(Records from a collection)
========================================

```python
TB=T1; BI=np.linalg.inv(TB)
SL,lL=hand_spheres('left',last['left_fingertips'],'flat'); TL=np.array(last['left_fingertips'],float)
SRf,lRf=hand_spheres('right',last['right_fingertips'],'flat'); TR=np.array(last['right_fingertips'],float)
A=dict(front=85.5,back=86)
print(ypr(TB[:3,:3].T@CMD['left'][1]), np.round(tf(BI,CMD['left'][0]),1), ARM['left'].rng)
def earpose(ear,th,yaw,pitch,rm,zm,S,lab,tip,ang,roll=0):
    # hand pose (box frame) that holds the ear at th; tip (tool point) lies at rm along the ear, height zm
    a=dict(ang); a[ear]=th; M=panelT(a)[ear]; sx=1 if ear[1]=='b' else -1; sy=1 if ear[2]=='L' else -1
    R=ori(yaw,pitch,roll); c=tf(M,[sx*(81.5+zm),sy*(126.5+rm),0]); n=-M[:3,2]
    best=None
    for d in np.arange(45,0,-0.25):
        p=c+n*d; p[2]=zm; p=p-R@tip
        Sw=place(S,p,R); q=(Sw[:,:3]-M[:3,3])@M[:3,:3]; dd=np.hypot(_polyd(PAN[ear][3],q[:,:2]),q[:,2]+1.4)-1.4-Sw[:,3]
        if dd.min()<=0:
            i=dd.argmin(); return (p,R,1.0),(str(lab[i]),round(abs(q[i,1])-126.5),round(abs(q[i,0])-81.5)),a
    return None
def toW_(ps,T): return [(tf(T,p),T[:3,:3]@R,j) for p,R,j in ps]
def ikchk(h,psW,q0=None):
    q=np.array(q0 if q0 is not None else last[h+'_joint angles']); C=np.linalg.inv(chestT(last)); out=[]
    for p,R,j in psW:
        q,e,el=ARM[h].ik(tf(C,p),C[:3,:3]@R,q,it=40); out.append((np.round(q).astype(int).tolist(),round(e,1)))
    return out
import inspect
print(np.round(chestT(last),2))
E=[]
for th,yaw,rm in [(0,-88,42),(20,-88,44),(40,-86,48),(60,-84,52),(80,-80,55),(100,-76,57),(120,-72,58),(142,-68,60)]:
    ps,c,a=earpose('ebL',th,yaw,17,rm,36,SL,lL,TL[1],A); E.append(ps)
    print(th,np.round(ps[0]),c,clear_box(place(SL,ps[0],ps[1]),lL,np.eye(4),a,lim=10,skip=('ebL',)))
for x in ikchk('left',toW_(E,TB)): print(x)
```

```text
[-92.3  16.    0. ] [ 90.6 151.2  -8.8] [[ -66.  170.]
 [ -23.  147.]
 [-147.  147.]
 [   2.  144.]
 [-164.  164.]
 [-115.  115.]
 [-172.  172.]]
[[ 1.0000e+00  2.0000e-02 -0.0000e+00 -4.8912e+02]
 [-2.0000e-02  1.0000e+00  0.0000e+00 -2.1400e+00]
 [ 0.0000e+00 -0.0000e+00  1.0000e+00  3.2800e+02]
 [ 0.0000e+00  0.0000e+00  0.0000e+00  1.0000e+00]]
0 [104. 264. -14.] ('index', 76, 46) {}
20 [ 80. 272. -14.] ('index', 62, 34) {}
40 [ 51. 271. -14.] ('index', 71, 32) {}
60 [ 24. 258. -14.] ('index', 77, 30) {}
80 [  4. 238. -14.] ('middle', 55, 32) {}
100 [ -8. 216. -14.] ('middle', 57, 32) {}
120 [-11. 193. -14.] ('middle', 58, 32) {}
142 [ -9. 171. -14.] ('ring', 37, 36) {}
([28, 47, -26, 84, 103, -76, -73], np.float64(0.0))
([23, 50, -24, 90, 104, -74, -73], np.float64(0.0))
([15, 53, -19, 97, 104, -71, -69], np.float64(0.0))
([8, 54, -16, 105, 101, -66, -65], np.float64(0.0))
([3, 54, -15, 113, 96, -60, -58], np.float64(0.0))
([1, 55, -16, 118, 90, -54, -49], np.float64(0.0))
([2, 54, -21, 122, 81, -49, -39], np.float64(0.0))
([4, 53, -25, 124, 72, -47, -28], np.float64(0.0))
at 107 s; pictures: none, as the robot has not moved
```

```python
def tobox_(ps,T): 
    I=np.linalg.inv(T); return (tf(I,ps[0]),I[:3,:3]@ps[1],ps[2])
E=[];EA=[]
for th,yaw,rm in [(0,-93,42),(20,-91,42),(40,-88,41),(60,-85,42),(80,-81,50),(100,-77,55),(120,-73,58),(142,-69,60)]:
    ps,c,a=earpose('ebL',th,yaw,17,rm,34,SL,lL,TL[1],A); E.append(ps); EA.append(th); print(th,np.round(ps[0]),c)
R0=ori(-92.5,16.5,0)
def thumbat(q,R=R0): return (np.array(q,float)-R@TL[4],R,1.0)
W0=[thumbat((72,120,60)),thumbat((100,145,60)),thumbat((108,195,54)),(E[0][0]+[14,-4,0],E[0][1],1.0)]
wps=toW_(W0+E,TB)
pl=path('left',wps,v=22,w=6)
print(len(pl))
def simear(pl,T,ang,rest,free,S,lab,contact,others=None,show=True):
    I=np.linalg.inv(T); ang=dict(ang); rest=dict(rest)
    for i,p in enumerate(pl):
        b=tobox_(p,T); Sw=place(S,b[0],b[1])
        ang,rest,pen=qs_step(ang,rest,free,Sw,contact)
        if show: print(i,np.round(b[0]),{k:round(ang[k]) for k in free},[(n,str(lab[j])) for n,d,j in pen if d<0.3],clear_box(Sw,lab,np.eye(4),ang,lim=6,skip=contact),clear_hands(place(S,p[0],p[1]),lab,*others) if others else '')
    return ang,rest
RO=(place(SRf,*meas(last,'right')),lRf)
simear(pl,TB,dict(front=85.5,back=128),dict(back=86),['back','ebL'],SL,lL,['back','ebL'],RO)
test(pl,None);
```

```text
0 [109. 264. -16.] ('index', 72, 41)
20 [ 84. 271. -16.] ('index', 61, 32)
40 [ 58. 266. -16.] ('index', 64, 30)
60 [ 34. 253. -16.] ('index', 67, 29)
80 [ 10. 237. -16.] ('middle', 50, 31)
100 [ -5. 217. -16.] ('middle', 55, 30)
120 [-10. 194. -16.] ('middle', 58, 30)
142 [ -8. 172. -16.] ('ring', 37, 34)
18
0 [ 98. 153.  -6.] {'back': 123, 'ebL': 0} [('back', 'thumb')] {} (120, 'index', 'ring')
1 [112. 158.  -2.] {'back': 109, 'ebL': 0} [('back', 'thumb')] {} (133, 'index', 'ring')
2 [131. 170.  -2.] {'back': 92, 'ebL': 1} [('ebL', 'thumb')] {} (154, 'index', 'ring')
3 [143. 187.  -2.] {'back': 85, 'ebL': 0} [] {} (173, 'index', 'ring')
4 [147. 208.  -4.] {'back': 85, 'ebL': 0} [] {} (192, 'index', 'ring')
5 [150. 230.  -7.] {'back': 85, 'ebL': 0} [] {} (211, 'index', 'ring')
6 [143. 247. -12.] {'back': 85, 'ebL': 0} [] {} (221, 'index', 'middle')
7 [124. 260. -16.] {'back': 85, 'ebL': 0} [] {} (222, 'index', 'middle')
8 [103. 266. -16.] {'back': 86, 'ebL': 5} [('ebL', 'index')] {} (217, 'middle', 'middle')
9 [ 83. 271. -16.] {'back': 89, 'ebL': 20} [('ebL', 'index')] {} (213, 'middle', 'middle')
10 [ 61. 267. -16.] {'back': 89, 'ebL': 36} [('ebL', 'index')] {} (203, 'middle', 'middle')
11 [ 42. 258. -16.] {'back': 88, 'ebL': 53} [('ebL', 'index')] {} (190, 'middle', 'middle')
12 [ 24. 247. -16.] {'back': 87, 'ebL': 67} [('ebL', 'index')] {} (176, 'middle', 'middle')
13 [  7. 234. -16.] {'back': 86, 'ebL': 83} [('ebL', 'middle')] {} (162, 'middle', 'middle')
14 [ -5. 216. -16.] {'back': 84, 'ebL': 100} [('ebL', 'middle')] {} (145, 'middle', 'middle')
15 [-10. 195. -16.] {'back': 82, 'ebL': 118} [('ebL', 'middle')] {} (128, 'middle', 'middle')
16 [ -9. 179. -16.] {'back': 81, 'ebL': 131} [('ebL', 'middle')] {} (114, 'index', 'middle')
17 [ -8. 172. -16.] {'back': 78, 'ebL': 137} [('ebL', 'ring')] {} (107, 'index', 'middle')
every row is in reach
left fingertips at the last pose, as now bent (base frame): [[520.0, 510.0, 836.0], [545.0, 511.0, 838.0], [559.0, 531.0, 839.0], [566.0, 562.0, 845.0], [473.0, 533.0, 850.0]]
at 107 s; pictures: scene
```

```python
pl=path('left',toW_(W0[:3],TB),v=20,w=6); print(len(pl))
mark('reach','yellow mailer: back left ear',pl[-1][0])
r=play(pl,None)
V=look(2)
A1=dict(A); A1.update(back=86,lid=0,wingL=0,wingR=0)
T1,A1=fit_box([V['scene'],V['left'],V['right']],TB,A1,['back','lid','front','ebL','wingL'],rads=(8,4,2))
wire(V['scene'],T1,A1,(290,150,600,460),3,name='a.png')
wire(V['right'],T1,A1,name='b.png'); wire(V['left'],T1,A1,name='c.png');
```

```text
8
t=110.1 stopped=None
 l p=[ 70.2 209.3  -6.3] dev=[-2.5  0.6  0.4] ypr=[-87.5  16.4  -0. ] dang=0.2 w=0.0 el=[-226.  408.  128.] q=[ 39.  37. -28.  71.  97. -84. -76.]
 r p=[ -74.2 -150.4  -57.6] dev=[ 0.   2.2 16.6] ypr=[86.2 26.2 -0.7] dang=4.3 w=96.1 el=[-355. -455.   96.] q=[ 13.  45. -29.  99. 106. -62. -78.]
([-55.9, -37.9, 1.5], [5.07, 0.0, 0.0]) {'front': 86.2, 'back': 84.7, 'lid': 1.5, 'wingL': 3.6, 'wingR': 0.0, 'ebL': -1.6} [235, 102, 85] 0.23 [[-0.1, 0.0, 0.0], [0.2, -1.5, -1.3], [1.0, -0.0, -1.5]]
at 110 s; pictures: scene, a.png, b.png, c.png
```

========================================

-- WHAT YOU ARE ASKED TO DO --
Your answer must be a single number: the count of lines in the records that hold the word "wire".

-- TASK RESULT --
2